In our relationships with these partners, we asked, “What do you need?” We heard a diverse range of answers that have supported our team in building a strategy and approach that marries our superpowers with the urgent needs of our communities. Leaning into the snowball approach, as we built trust, we asked partners to make introductions to others whose work is aligned with our mission — over time, growing our web of connections. Our team surfaced themes coming out of these conversations and considered what we are uniquely positioned to support and build. We’ve launched two pilots that we designed and created thanks to the wisdom that came out of the conversations with our partners.

  • Women of color liberated cohort — We designed this cohort because many women of color shared that they wanted a space to learn from and connect with others building liberatory organizations and communities. This cohort has evolved into an opportunity to heal and lead with authenticity. Our support of this cohort was a return of resources going directly to Black and Native women, while also providing a container for healing, stabilization, and visioning.
  • Power-building table — A group of Black, People of Color and women executive directors had been gathering and building community as they stepped into new leadership positions. They envisioned a space where their organizations, and other political power-building orgs in Washington state, could come together as a coalition to build a long-term collective vision for bold systems change and statewide political power. We are partnering with this coalition, supporting them with necessary resources to dream and build — individually as leaders and as organizations —  a multiracial democracy in Washington state.

What we’ve been asking ourselves

  • How can we allow for emergence (deepening and adapting our support) in our partnerships as they and the world around them shift?
  • How can we support organizations and individuals to prevent burnout, as opposed to addressing its symptoms and responding when it’s too late?
  • How can we be sure to ask our partners the questions that truly offer them the space to vision, plan, and build, as opposed to being transactional, reactionary, or answering from scarcity or fear?
  • What are the ways we can support beyond money?

Economic Entity

We are committed to transparency and accountability in how we spend, invest, and earn money, breaking free from the secrecy around budgets and investments in philanthropy. 

In our first year, we took our time to select vendors, contractors, and consultants through a lens of returning resources.
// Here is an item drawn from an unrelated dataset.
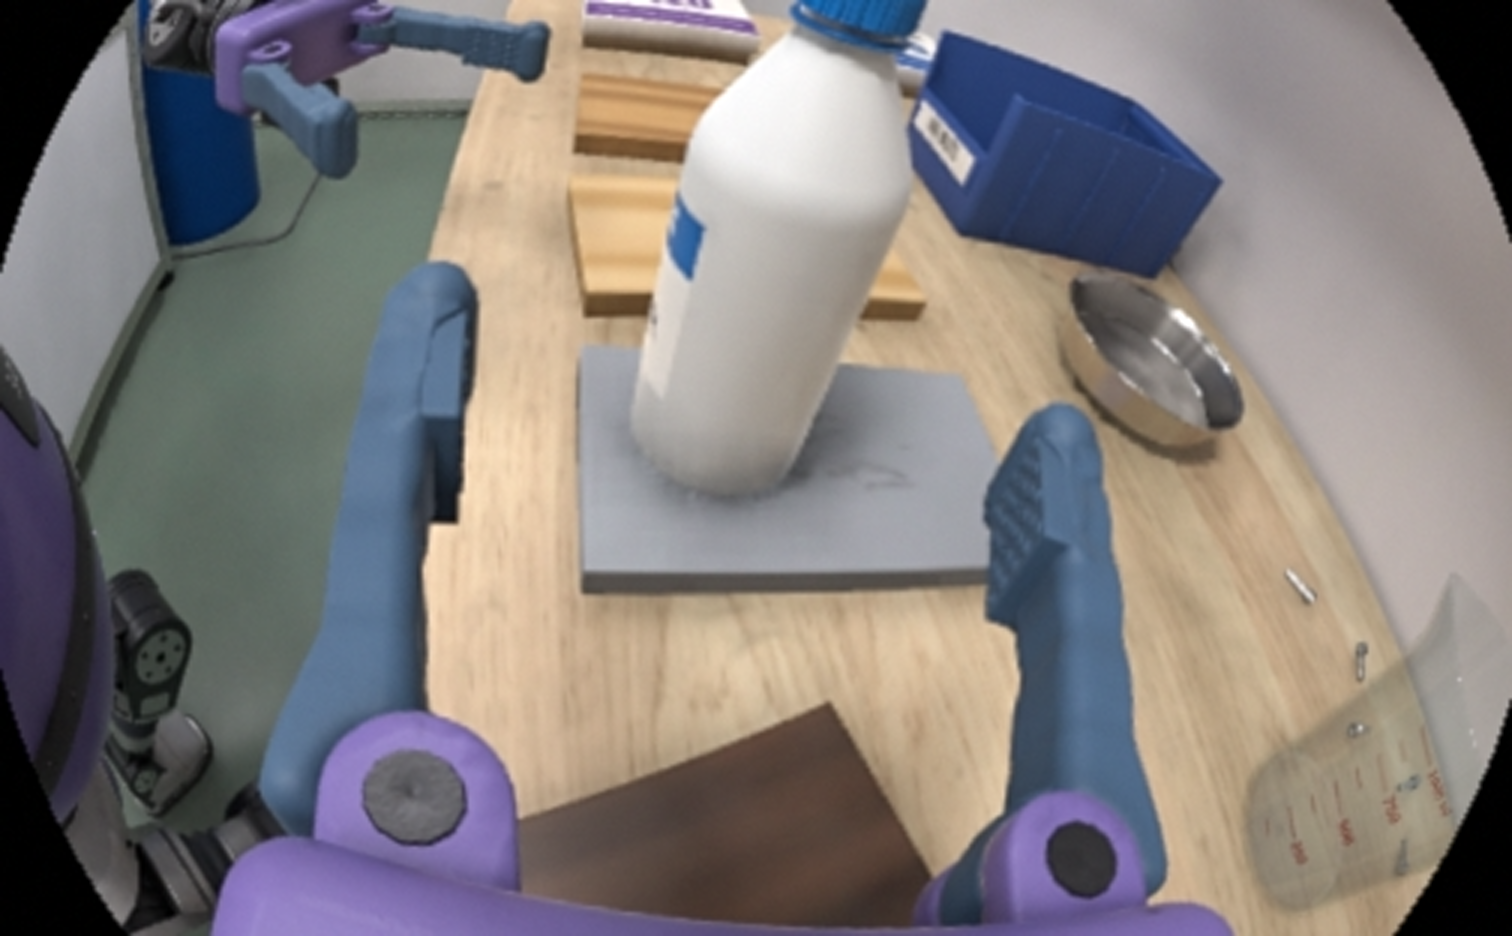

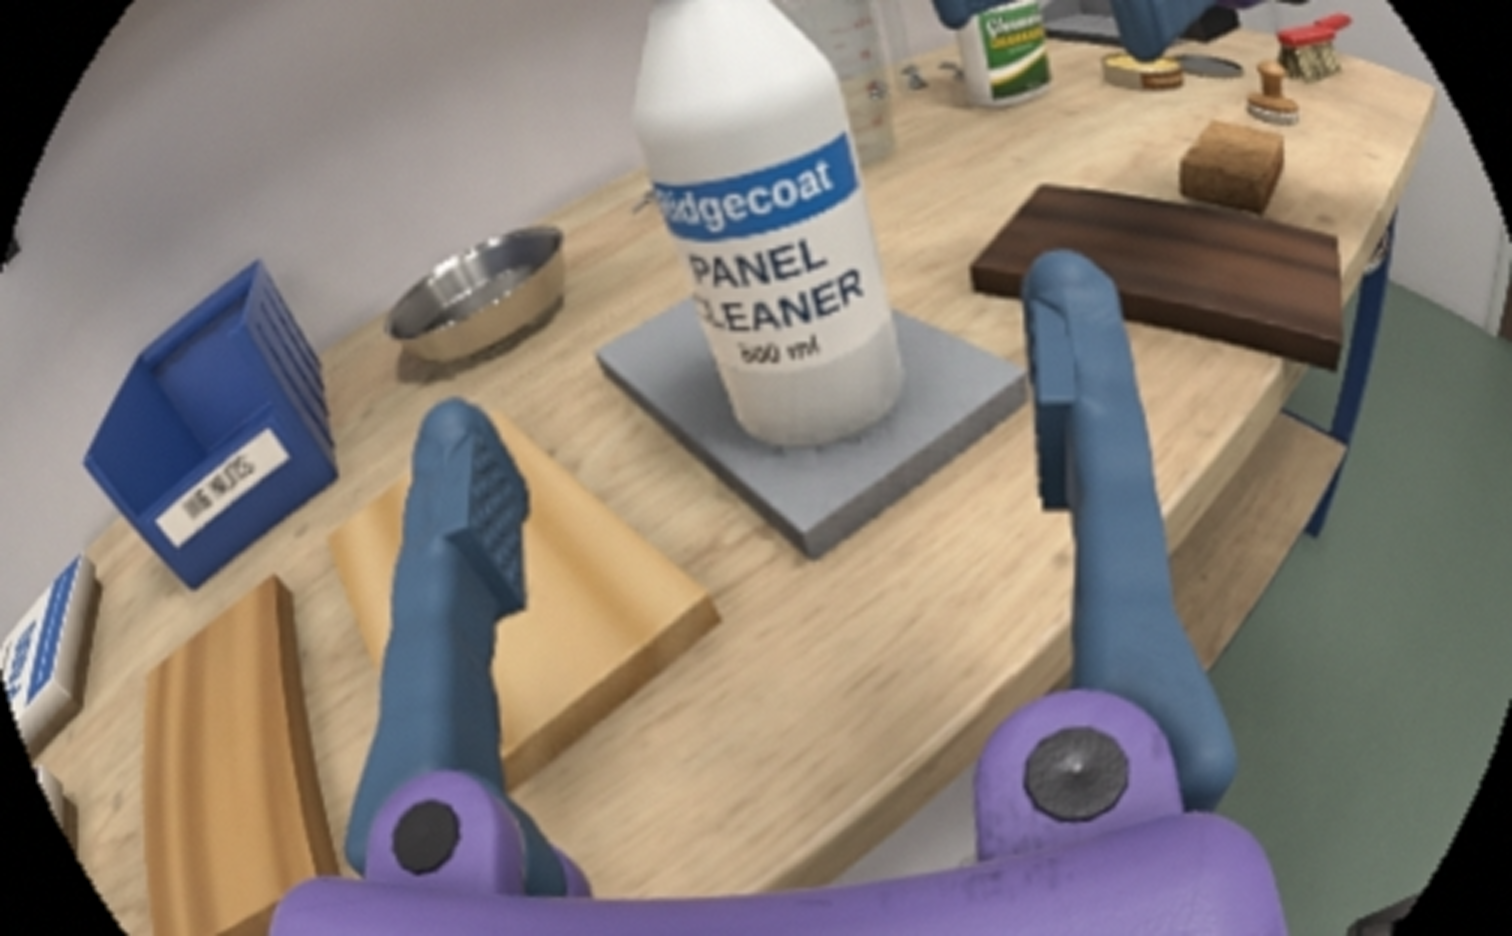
We shifted our language from an operations budget to a people budget to honor the humanity of our team members. 

  • We also launched a partnership with Adasina — a “Black-owned investment firm that is majority-operated by women, people of color, and members of the LGBTQ+ community.” They develop investment portfolios that support social justice and divert funding from harmful entities (e.g. private prisons, fossil fuels, big pharma). In this relationship, we’re learning the ins and outs of building wealth, investing in the stock market, and shareholder activism — and we’re sharing these learnings with our partners.
  • We joined the Just Transition Investment Community, hosted by Justice Funders. It’s been a privilege to learn from national movement leaders, innovative foundations, and explore frameworks that allow us to invest directly in our communities, without perpetuating extractive capitalism.

What we’ve been asking ourselves

  • As a spend-up-and-out foundation, how might we plan for impermanence as an organization, while the forces of capitalism, racism, and oppression are raging?
  • What budget scenarios (balancing investing and grantmaking) will adequately resource people, place, and power?
  • What can ethical wealth-building for BIPOC communities look like under capitalism?